Während Sexarbeiter in aller Welt vor großen Schwierigkeiten stehen und sie vielfach von Hilfsprogrammen ausgeschlossen werden, könnte es in Kenia zu einer interessanten Sonderlösung kommen. Aktivisten fordern, Sexarbeit zu den systemrelevanten Berufen zu zählen.
Es zählt nicht umsonst als das älteste Gewerbe der Welt. Prostitution befriedigt Grundbedürfnisse und manche vermuten, dass sie systemstabilisierend wirkt. Das Recht auf körperliche Selbstbestimmung und sexuelle Entfaltung gehört in vielen westlichen Gesellschaften längst zu den Grundrechten und die Wichtigkeit eines gesunden Sexuallebens wird von immer mehr Menschen selbstbewusst und wissenschaftlich fundiert vertreten. Eine Branche, die dies ermöglicht, als systemrelevant einzustufen, ist daher weniger weit hergeholt, als es manch einem Sittenwächter auf den ersten Blick scheint.
Dass Sexarbeit – ob legal oder illegal – stattfindet, ist ebenso eine bekannte Tatsache. Viele Staaten sind also zu dem Schluss gekommen, dass eine staatlich regulierte Form für alle Beteiligten die beste Lösung ist.
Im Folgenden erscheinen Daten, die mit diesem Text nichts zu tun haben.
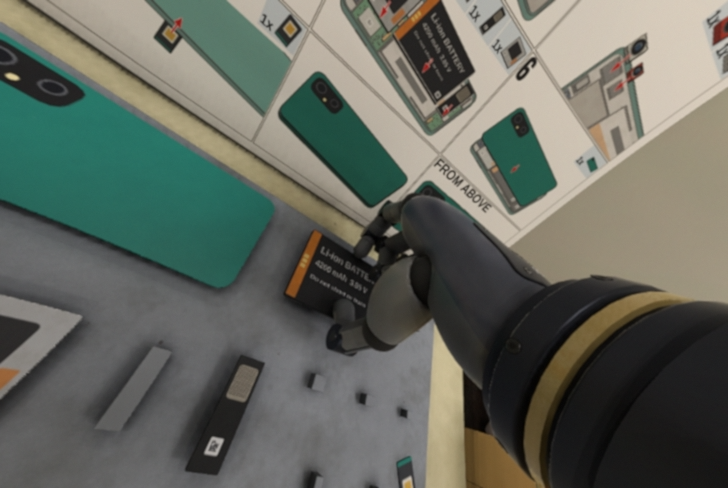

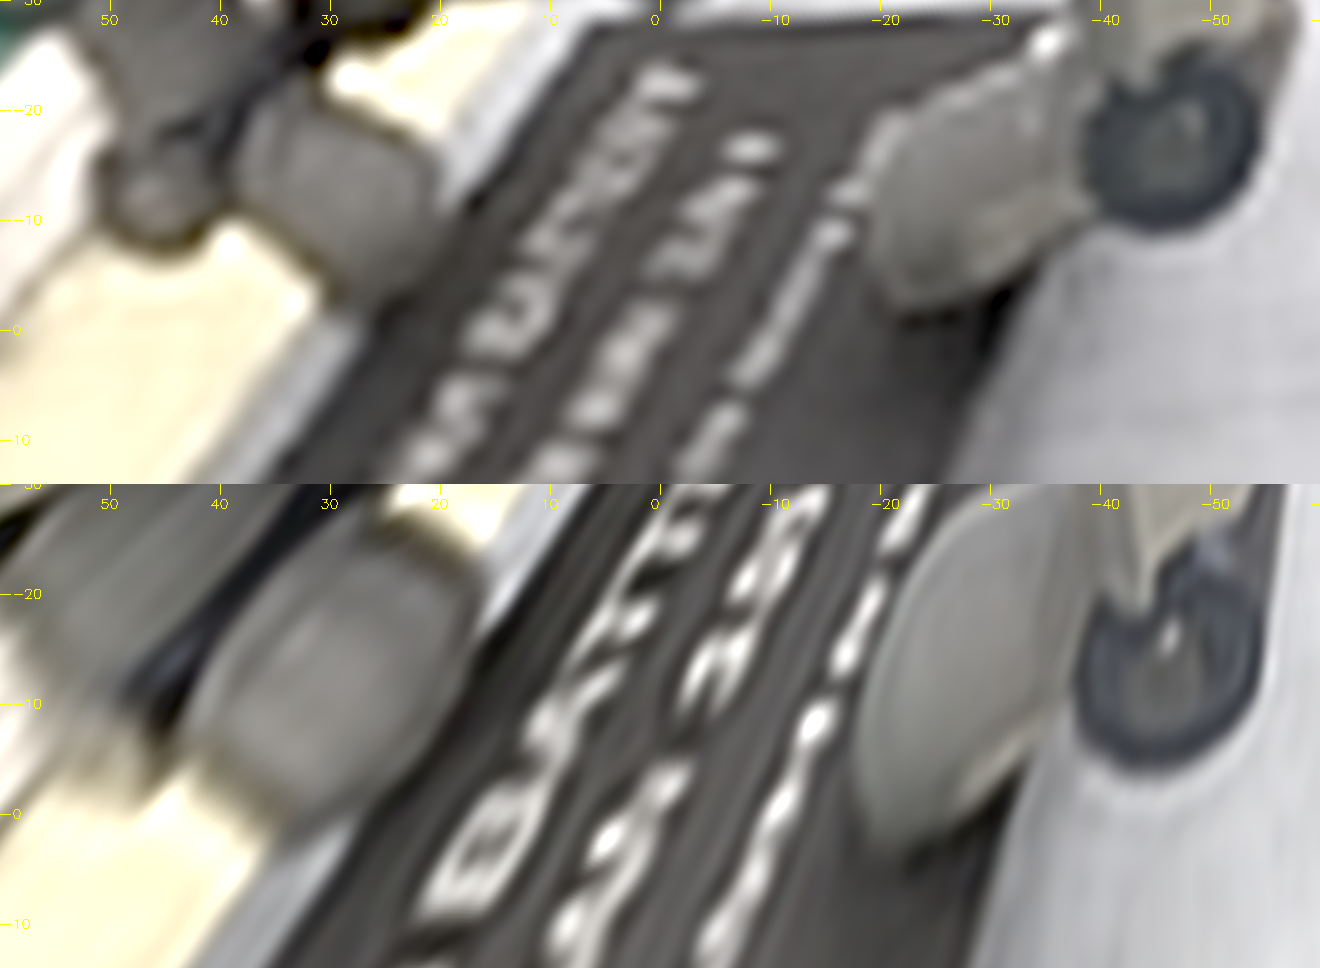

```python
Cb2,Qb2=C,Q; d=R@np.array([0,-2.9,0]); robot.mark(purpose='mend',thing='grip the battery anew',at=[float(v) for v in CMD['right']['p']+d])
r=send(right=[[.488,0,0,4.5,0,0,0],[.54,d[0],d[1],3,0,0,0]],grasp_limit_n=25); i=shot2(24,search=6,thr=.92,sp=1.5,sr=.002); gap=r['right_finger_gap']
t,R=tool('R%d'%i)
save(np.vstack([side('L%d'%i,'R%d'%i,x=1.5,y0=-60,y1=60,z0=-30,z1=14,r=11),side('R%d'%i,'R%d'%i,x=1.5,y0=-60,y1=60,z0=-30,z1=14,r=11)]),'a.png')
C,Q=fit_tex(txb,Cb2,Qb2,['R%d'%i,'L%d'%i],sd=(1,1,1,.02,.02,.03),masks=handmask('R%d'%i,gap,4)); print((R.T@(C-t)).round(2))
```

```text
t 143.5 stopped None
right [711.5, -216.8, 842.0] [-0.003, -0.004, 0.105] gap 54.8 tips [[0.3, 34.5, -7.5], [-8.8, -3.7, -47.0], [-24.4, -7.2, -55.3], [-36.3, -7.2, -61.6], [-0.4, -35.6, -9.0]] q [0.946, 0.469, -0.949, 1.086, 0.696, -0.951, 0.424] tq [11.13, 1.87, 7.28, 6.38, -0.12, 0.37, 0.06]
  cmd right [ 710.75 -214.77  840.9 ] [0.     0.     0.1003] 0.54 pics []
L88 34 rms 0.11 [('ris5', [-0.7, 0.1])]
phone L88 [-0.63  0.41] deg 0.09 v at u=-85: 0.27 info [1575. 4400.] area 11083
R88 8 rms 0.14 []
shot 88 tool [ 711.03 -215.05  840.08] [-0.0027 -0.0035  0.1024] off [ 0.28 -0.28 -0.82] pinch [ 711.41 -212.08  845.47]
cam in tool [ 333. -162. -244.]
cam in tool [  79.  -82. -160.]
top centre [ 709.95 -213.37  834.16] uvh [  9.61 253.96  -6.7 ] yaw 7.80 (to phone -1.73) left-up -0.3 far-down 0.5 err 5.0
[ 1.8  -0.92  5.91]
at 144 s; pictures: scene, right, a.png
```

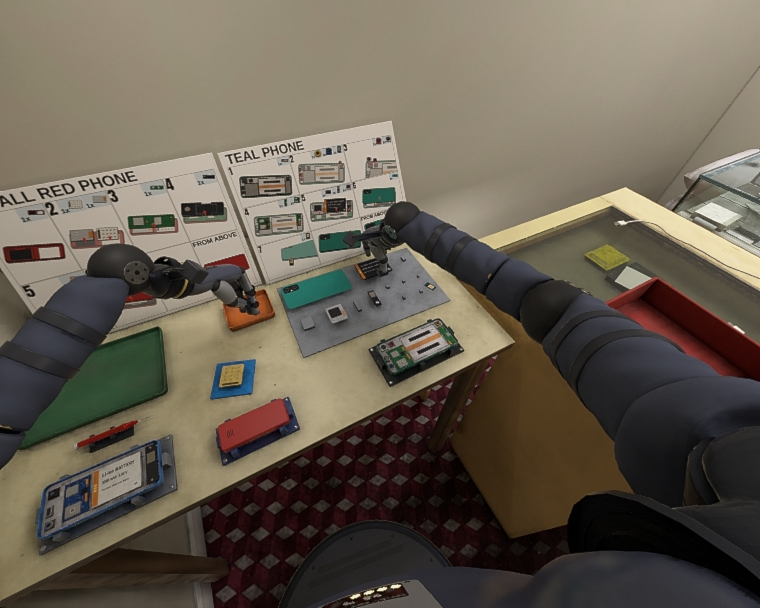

Ausgehend von diesen Überlegungen argumentieren Sexarbeiter in Kenia nun, ihre Branche vom Shutdown auszunehmen und als systemrelevante Dienstleistung anzuerkennen. Ein solcher Ansatz würde viele Probleme der Coronakrise lösen und wäre ein denkbares Vorbild für Gesellschaften weltweit. Die Tücke steckt natürlich im Detail, wie kann man Sexarbeit verantwortungsvoll zulassen, wenn körperliche Nähe Ansteckungsgefahren mit sich bringen und die konkrete Krankheit noch nicht völlig erforscht ist?
Die derzeitige Lage jedenfalls ist nicht nur in Kenia ein schwerwiegendes Problem. Sexarbeiter, die nicht in Bordellen arbeiten können, weichen in die Illegalität aus. Sie begeben sich damit in doppelte Gefahr und auch die Kunden gehen immense Risiken ein.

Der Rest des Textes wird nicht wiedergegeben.